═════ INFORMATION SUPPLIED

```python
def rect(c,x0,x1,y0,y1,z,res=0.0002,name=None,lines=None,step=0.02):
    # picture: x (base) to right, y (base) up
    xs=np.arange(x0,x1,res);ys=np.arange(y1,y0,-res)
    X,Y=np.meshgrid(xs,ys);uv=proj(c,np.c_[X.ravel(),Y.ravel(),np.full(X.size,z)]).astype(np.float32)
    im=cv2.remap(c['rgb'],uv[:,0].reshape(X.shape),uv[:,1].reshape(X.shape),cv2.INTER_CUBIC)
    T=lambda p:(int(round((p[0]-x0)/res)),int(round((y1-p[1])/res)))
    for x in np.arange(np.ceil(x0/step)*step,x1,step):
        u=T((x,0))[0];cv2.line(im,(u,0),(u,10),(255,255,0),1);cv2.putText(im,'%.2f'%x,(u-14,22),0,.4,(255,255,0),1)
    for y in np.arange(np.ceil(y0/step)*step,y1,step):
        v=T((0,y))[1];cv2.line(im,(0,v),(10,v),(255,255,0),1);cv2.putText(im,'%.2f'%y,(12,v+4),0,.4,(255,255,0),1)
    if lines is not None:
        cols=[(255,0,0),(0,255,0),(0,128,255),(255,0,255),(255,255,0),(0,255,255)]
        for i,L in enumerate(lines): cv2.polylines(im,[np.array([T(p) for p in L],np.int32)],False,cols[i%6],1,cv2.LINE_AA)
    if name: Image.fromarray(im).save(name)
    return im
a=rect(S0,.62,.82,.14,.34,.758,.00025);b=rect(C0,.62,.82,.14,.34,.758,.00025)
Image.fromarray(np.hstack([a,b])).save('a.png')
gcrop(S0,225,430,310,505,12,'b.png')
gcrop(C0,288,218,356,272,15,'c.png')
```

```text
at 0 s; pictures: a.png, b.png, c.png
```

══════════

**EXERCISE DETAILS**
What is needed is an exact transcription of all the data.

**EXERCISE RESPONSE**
```python
def rect(c,x0,x1,y0,y1,z,res=0.0002,name=None,lines=None,step=0.02):
    # picture: x (base) to right, y (base) up
    xs=np.arange(x0,x1,res);ys=np.arange(y1,y0,-res)
    X,Y=np.meshgrid(xs,ys);uv=proj(c,np.c_[X.ravel(),Y.ravel(),np.full(X.size,z)]).astype(np.float32)
    im=cv2.remap(c['rgb'],uv[:,0].reshape(X.shape),uv[:,1].reshape(X.shape),cv2.INTER_CUBIC)
    T=lambda p:(int(round((p[0]-x0)/res)),int(round((y1-p[1])/res)))
    for x in np.arange(np.ceil(x0/step)*step,x1,step):
        u=T((x,0))[0];cv2.line(im,(u,0),(u,10),(255,255,0),1);cv2.putText(im,'%.2f'%x,(u-14,22),0,.4,(255,255,0),1)
    for y in np.arange(np.ceil(y0/step)*step,y1,step):
        v=T((0,y))[1];cv2.line(im,(0,v),(10,v),(255,255,0),1);cv2.putText(im,'%.2f'%y,(12,v+4),0,.4,(255,255,0),1)
    if lines is not None:
        cols=[(255,0,0),(0,255,0),(0,128,255),(255,0,255),(255,255,0),(0,255,255)]
        for i,L in enumerate(lines): cv2.polylines(im,[np.array([T(p) for p in L],np.int32)],False,cols[i%6],1,cv2.LINE_AA)
    if name: Image.fromarray(im).save(name)
    return im
a=rect(S0,.62,.82,.14,.34,.758,.00025);b=rect(C0,.62,.82,.14,.34,.758,.00025)
Image.fromarray(np.hstack([a,b])).save('a.png')
gcrop(S0,225,430,310,505,12,'b.png')
gcrop(C0,288,218,356,272,15,'c.png')
```

```text
at 0 s; pictures: a.png, b.png, c.png
```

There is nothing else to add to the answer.